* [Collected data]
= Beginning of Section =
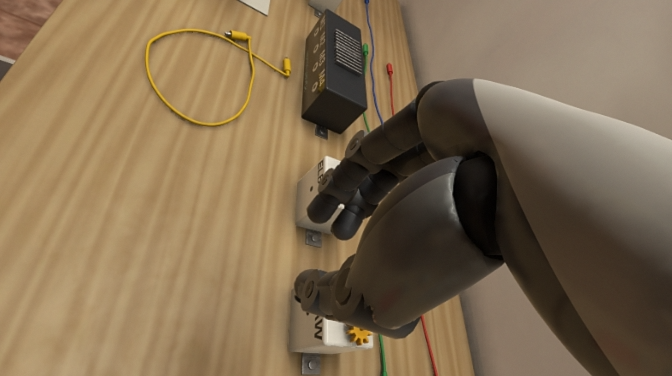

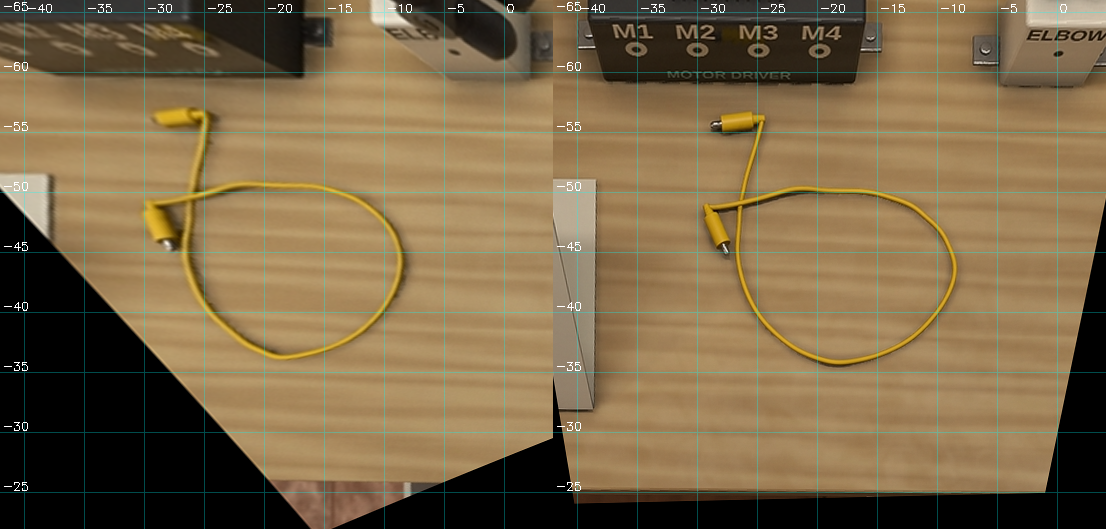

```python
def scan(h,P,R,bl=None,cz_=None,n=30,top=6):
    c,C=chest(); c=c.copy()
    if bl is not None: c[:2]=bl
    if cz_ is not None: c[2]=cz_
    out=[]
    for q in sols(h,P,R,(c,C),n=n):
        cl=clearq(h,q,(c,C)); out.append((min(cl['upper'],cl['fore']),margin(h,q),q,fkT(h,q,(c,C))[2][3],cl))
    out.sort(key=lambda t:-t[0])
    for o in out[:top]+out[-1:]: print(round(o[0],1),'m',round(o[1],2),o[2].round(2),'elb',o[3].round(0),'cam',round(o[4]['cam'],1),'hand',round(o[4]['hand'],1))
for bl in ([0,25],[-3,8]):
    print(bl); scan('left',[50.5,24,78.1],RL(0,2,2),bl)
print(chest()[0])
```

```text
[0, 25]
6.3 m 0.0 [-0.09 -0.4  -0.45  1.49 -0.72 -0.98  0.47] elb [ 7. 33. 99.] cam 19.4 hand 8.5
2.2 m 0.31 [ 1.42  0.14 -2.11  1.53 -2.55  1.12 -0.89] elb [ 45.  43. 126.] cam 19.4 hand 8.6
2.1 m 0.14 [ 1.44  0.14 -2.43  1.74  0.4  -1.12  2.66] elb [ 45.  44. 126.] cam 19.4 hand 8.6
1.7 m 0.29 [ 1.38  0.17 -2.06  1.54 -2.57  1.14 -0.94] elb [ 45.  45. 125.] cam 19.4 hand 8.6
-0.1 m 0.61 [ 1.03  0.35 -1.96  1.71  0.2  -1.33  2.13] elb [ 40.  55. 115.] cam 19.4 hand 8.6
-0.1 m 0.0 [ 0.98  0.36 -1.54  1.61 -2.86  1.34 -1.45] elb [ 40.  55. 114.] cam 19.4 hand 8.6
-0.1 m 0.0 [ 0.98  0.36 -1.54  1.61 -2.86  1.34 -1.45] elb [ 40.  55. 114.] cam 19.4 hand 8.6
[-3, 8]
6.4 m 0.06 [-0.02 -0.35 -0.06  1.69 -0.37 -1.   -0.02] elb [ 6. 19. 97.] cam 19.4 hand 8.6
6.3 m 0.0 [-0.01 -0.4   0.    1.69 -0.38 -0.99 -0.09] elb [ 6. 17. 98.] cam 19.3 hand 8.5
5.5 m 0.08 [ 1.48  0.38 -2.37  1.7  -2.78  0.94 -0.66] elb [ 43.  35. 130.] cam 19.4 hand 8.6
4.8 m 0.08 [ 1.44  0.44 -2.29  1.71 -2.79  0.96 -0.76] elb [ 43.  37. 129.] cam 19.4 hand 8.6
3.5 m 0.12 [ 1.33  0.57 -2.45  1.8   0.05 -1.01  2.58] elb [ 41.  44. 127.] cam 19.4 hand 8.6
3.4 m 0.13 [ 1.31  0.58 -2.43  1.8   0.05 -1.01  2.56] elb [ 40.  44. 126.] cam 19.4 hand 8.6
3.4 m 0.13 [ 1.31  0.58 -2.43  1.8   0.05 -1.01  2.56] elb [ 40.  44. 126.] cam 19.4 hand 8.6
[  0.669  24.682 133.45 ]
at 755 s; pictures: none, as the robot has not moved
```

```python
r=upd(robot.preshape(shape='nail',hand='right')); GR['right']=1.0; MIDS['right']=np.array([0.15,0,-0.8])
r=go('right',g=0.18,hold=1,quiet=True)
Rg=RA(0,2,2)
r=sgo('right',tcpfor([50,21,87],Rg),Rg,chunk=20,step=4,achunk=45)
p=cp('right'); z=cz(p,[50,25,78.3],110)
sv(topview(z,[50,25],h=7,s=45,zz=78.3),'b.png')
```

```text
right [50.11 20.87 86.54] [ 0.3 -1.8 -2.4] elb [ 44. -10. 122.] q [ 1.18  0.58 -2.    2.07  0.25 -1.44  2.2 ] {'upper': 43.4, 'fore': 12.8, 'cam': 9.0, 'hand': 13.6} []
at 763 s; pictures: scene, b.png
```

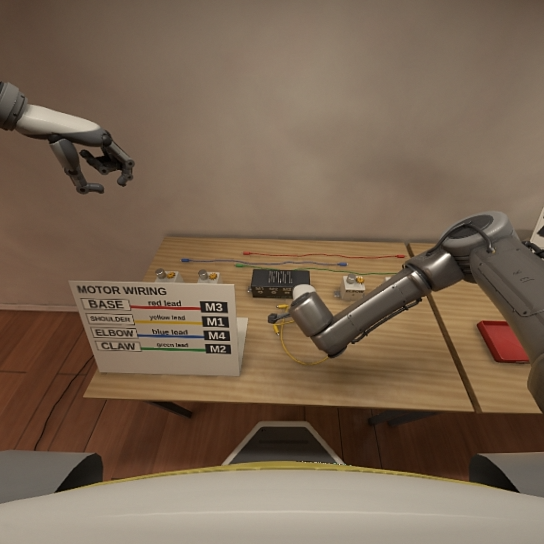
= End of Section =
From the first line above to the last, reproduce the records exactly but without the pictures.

```python
def scan(h,P,R,bl=None,cz_=None,n=30,top=6):
    c,C=chest(); c=c.copy()
    if bl is not None: c[:2]=bl
    if cz_ is not None: c[2]=cz_
    out=[]
    for q in sols(h,P,R,(c,C),n=n):
        cl=clearq(h,q,(c,C)); out.append((min(cl['upper'],cl['fore']),margin(h,q),q,fkT(h,q,(c,C))[2][3],cl))
    out.sort(key=lambda t:-t[0])
    for o in out[:top]+out[-1:]: print(round(o[0],1),'m',round(o[1],2),o[2].round(2),'elb',o[3].round(0),'cam',round(o[4]['cam'],1),'hand',round(o[4]['hand'],1))
for bl in ([0,25],[-3,8]):
    print(bl); scan('left',[50.5,24,78.1],RL(0,2,2),bl)
print(chest()[0])
```

```text
[0, 25]
6.3 m 0.0 [-0.09 -0.4  -0.45  1.49 -0.72 -0.98  0.47] elb [ 7. 33. 99.] cam 19.4 hand 8.5
2.2 m 0.31 [ 1.42  0.14 -2.11  1.53 -2.55  1.12 -0.89] elb [ 45.  43. 126.] cam 19.4 hand 8.6
2.1 m 0.14 [ 1.44  0.14 -2.43  1.74  0.4  -1.12  2.66] elb [ 45.  44. 126.] cam 19.4 hand 8.6
1.7 m 0.29 [ 1.38  0.17 -2.06  1.54 -2.57  1.14 -0.94] elb [ 45.  45. 125.] cam 19.4 hand 8.6
-0.1 m 0.61 [ 1.03  0.35 -1.96  1.71  0.2  -1.33  2.13] elb [ 40.  55. 115.] cam 19.4 hand 8.6
-0.1 m 0.0 [ 0.98  0.36 -1.54  1.61 -2.86  1.34 -1.45] elb [ 40.  55. 114.] cam 19.4 hand 8.6
-0.1 m 0.0 [ 0.98  0.36 -1.54  1.61 -2.86  1.34 -1.45] elb [ 40.  55. 114.] cam 19.4 hand 8.6
[-3, 8]
6.4 m 0.06 [-0.02 -0.35 -0.06  1.69 -0.37 -1.   -0.02] elb [ 6. 19. 97.] cam 19.4 hand 8.6
6.3 m 0.0 [-0.01 -0.4   0.    1.69 -0.38 -0.99 -0.09] elb [ 6. 17. 98.] cam 19.3 hand 8.5
5.5 m 0.08 [ 1.48  0.38 -2.37  1.7  -2.78  0.94 -0.66] elb [ 43.  35. 130.] cam 19.4 hand 8.6
4.8 m 0.08 [ 1.44  0.44 -2.29  1.71 -2.79  0.96 -0.76] elb [ 43.  37. 129.] cam 19.4 hand 8.6
3.5 m 0.12 [ 1.33  0.57 -2.45  1.8   0.05 -1.01  2.58] elb [ 41.  44. 127.] cam 19.4 hand 8.6
3.4 m 0.13 [ 1.31  0.58 -2.43  1.8   0.05 -1.01  2.56] elb [ 40.  44. 126.] cam 19.4 hand 8.6
3.4 m 0.13 [ 1.31  0.58 -2.43  1.8   0.05 -1.01  2.56] elb [ 40.  44. 126.] cam 19.4 hand 8.6
[  0.669  24.682 133.45 ]
at 755 s; pictures: none, as the robot has not moved
```

```python
r=upd(robot.preshape(shape='nail',hand='right')); GR['right']=1.0; MIDS['right']=np.array([0.15,0,-0.8])
r=go('right',g=0.18,hold=1,quiet=True)
Rg=RA(0,2,2)
r=sgo('right',tcpfor([50,21,87],Rg),Rg,chunk=20,step=4,achunk=45)
p=cp('right'); z=cz(p,[50,25,78.3],110)
sv(topview(z,[50,25],h=7,s=45,zz=78.3),'b.png')
```

```text
right [50.11 20.87 86.54] [ 0.3 -1.8 -2.4] elb [ 44. -10. 122.] q [ 1.18  0.58 -2.    2.07  0.25 -1.44  2.2 ] {'upper': 43.4, 'fore': 12.8, 'cam': 9.0, 'hand': 13.6} []
at 763 s; pictures: scene, b.png
```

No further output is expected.